Dalam Kongres Pangestu VI/1970 terpilih Bapak Dr. Soedjarwo sebagai Ketua Pengurus Pusat Pangestu. Beliau terpilih kembali dalam Kongres VI sampai dengan Kongres XIV untuk menjadi Ketua Pengurus Pusat Pangestu. Bapak Soedjarwo wafat pada tanggal 12 Januari 2004 sebelum Kongres XV, sehingga tahun 2004-2005 sampai dengan Kongres 2015 Bapak Harsadi Darsokoesoemo SH ditunjuk sebagai Pejabat Sementara Ketua Pengurus Pusat Pangestu. Dalam Kongres XV, yang dihadiri wakil-wakil dari 196 Pengurus Cabang Pangestu, terpilih Bapak Dr. Budi Darmadi menjadi Ketua Pengurus Pusat Pangestu.

2005-2020

Pada periode kepengurusan Pangestu 2005 – 2020 telah diselenggarakan tiga kali kongres, yaitu pada tahun 2010, 2015, dan 2020 dan pada kongres-kongres itu terpilih kembali Bapak Budi Darmadi menjadi Ketua Pengurus Pusat Pangestu.

Pada tahun 2020 ketika seluruh dunia dilanda pandemi covid-19 dan sesuai peraturan pemerintah dalam mencegah penularan virus covid-19, maka Kongres Pangestu XVIII/2020 diselenggarakan secara online (dalam jaringan atau daring) diikuti para Pengurus Pusat dan wakil Pengurus Cabang dari 184 Cabang. Dalam pemilihan Ketua Pengurus Pusat Pangestu untuk masa bakti 2020 – 2025 terpilih kembali Bapak Budi Darmadi yang masih dipercaya anggota Pangestu untuk mengesuhi para anggota Pangestu.

 

Bangunan museum didirikan pada tahun 1925, yang sebelumnya merupakan bekas rumah tinggal Bapak Soeratman dan keluarga. Museum Pangestu berokasi di Jl. Rajawali III/3a – Manahan Surakarta, Jawa Tengah dengan luas tanah 1083 m2

Jumlah koleksi museum : 114 buah
Koleksi terdiri dari barang barang yang dihibahkan oleh keluarga perintis pangestu yang telah berjuang menyebarluaskan ajaran Sang Guru Sejati.

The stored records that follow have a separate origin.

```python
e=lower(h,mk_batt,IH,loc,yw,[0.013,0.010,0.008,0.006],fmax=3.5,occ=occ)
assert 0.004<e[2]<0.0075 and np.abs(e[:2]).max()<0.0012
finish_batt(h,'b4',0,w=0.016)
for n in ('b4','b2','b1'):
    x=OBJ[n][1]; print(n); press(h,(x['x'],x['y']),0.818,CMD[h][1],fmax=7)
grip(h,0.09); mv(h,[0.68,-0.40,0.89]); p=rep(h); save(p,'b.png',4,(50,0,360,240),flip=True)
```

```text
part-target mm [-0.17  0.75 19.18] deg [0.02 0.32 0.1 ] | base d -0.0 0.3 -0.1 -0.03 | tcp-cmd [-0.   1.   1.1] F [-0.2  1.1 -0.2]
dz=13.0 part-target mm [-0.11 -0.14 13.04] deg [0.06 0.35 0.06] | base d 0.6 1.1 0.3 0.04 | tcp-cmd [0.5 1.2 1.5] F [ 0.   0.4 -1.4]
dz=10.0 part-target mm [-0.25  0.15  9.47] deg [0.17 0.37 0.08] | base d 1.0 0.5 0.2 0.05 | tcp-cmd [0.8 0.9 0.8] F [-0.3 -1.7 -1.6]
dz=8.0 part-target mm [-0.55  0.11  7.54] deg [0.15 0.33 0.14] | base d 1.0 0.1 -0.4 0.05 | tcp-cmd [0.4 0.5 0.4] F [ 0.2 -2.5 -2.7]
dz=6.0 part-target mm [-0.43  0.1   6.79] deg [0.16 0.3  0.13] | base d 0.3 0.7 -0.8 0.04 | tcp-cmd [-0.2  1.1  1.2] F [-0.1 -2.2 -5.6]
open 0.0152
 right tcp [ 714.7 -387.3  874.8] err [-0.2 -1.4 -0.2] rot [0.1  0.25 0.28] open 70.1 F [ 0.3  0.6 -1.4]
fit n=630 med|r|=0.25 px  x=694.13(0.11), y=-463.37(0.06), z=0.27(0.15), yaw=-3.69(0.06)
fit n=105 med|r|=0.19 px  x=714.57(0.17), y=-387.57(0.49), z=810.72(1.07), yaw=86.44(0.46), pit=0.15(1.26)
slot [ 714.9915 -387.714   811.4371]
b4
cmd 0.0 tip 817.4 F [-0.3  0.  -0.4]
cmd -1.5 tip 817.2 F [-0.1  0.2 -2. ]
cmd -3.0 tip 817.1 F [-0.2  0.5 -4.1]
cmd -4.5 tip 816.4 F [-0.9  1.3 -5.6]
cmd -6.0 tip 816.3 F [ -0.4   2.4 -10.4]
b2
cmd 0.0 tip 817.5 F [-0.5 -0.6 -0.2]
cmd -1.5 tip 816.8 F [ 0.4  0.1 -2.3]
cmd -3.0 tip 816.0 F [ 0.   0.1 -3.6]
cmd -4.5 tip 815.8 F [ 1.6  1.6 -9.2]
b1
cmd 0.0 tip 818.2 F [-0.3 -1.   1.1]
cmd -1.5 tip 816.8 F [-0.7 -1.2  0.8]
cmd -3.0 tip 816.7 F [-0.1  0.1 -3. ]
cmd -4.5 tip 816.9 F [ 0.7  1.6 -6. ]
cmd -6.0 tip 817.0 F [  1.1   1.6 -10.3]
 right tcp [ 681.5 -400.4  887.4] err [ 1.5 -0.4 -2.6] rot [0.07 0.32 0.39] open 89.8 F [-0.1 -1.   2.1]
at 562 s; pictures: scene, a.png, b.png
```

Museum Pangestu didirkan dengan tujuan sebagai berikut:

  1. Untuk menyimpan, merawat dan memperpanjang usia koleksi yang bernilai sejarah dari para perintis pangestu sejak berdiri tahun 1949 .
  2. Untuk menambah pengetahuan pengunjung tentang apa dan siapa pangestu dan para perintisnya.
  3. Sebagai tempat mendapatkan informasi mengenai ajaran sang guru sejati yang diterima Bapak R. Soenarto Mertowardojo pada tahun 1932. Ajaran sang guru sejati adalah sarana untuk mengolah hati dan cipta bagi mereka yang ingin bertemu dengan penuntun sejatinya, di pusat hati sanubarinya.